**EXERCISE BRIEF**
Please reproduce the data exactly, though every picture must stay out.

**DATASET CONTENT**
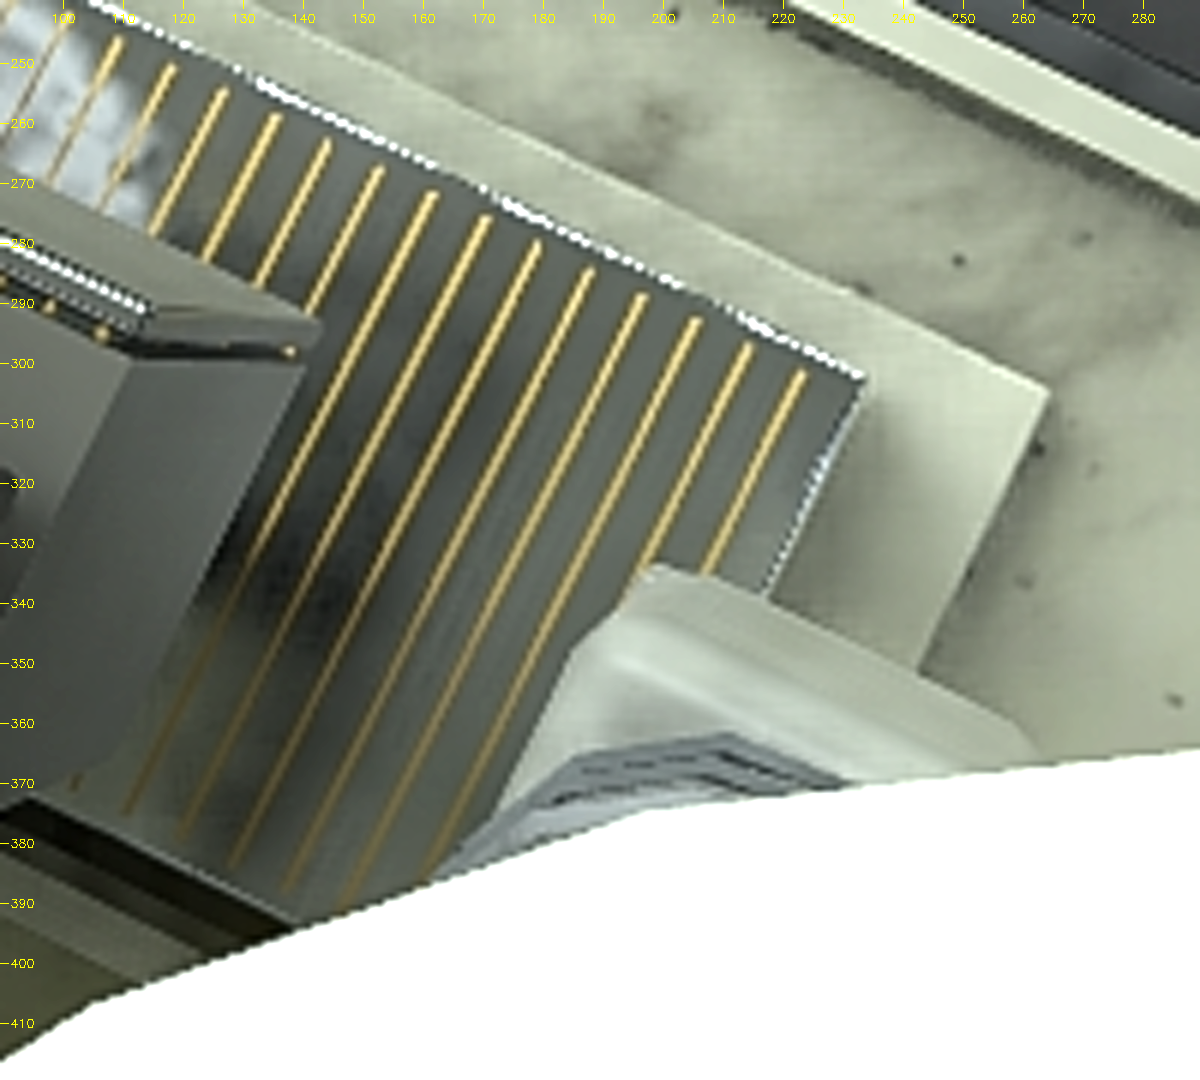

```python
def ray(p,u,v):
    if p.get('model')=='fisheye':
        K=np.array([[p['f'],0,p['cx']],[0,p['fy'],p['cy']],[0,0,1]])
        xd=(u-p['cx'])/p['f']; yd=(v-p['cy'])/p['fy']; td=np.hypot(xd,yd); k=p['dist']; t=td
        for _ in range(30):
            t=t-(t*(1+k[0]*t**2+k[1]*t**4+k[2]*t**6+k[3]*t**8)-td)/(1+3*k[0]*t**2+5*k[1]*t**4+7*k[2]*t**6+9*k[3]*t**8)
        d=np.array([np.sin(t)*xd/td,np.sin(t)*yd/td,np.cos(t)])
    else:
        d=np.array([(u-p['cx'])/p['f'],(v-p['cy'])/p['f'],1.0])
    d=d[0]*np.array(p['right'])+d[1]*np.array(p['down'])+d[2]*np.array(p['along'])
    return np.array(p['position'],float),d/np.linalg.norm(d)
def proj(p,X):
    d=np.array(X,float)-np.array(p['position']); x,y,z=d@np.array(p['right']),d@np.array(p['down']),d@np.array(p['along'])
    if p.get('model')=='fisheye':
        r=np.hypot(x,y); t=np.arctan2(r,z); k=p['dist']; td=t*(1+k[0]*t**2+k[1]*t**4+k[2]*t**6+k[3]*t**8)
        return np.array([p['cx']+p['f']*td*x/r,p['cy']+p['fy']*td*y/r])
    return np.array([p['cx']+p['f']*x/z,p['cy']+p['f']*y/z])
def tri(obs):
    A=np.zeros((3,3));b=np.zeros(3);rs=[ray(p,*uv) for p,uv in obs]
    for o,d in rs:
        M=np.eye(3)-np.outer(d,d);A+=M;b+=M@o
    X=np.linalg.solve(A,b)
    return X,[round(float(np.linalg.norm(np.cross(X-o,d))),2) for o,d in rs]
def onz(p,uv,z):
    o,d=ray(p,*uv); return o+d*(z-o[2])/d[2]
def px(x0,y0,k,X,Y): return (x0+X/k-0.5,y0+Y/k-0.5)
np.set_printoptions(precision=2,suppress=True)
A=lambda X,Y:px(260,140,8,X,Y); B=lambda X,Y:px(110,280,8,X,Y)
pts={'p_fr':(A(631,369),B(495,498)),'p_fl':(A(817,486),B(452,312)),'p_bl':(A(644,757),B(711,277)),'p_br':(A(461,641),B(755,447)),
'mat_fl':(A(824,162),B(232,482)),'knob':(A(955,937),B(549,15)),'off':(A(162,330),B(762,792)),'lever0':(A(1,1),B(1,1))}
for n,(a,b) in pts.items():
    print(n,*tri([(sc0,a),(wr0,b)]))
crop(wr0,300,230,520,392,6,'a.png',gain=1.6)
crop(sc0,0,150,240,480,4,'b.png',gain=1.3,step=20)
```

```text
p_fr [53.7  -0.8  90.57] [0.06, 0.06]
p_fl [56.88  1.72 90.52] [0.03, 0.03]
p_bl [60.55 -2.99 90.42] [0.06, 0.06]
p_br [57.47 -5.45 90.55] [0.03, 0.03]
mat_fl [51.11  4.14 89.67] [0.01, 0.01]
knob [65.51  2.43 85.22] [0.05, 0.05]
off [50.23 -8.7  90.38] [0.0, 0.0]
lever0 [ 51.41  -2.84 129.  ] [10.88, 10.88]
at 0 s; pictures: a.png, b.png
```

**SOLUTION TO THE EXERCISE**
```python
def ray(p,u,v):
    if p.get('model')=='fisheye':
        K=np.array([[p['f'],0,p['cx']],[0,p['fy'],p['cy']],[0,0,1]])
        xd=(u-p['cx'])/p['f']; yd=(v-p['cy'])/p['fy']; td=np.hypot(xd,yd); k=p['dist']; t=td
        for _ in range(30):
            t=t-(t*(1+k[0]*t**2+k[1]*t**4+k[2]*t**6+k[3]*t**8)-td)/(1+3*k[0]*t**2+5*k[1]*t**4+7*k[2]*t**6+9*k[3]*t**8)
        d=np.array([np.sin(t)*xd/td,np.sin(t)*yd/td,np.cos(t)])
    else:
        d=np.array([(u-p['cx'])/p['f'],(v-p['cy'])/p['f'],1.0])
    d=d[0]*np.array(p['right'])+d[1]*np.array(p['down'])+d[2]*np.array(p['along'])
    return np.array(p['position'],float),d/np.linalg.norm(d)
def proj(p,X):
    d=np.array(X,float)-np.array(p['position']); x,y,z=d@np.array(p['right']),d@np.array(p['down']),d@np.array(p['along'])
    if p.get('model')=='fisheye':
        r=np.hypot(x,y); t=np.arctan2(r,z); k=p['dist']; td=t*(1+k[0]*t**2+k[1]*t**4+k[2]*t**6+k[3]*t**8)
        return np.array([p['cx']+p['f']*td*x/r,p['cy']+p['fy']*td*y/r])
    return np.array([p['cx']+p['f']*x/z,p['cy']+p['f']*y/z])
def tri(obs):
    A=np.zeros((3,3));b=np.zeros(3);rs=[ray(p,*uv) for p,uv in obs]
    for o,d in rs:
        M=np.eye(3)-np.outer(d,d);A+=M;b+=M@o
    X=np.linalg.solve(A,b)
    return X,[round(float(np.linalg.norm(np.cross(X-o,d))),2) for o,d in rs]
def onz(p,uv,z):
    o,d=ray(p,*uv); return o+d*(z-o[2])/d[2]
def px(x0,y0,k,X,Y): return (x0+X/k-0.5,y0+Y/k-0.5)
np.set_printoptions(precision=2,suppress=True)
A=lambda X,Y:px(260,140,8,X,Y); B=lambda X,Y:px(110,280,8,X,Y)
pts={'p_fr':(A(631,369),B(495,498)),'p_fl':(A(817,486),B(452,312)),'p_bl':(A(644,757),B(711,277)),'p_br':(A(461,641),B(755,447)),
'mat_fl':(A(824,162),B(232,482)),'knob':(A(955,937),B(549,15)),'off':(A(162,330),B(762,792)),'lever0':(A(1,1),B(1,1))}
for n,(a,b) in pts.items():
    print(n,*tri([(sc0,a),(wr0,b)]))
crop(wr0,300,230,520,392,6,'a.png',gain=1.6)
crop(sc0,0,150,240,480,4,'b.png',gain=1.3,step=20)
```

```text
p_fr [53.7  -0.8  90.57] [0.06, 0.06]
p_fl [56.88  1.72 90.52] [0.03, 0.03]
p_bl [60.55 -2.99 90.42] [0.06, 0.06]
p_br [57.47 -5.45 90.55] [0.03, 0.03]
mat_fl [51.11  4.14 89.67] [0.01, 0.01]
knob [65.51  2.43 85.22] [0.05, 0.05]
off [50.23 -8.7  90.38] [0.0, 0.0]
lever0 [ 51.41  -2.84 129.  ] [10.88, 10.88]
at 0 s; pictures: a.png, b.png
```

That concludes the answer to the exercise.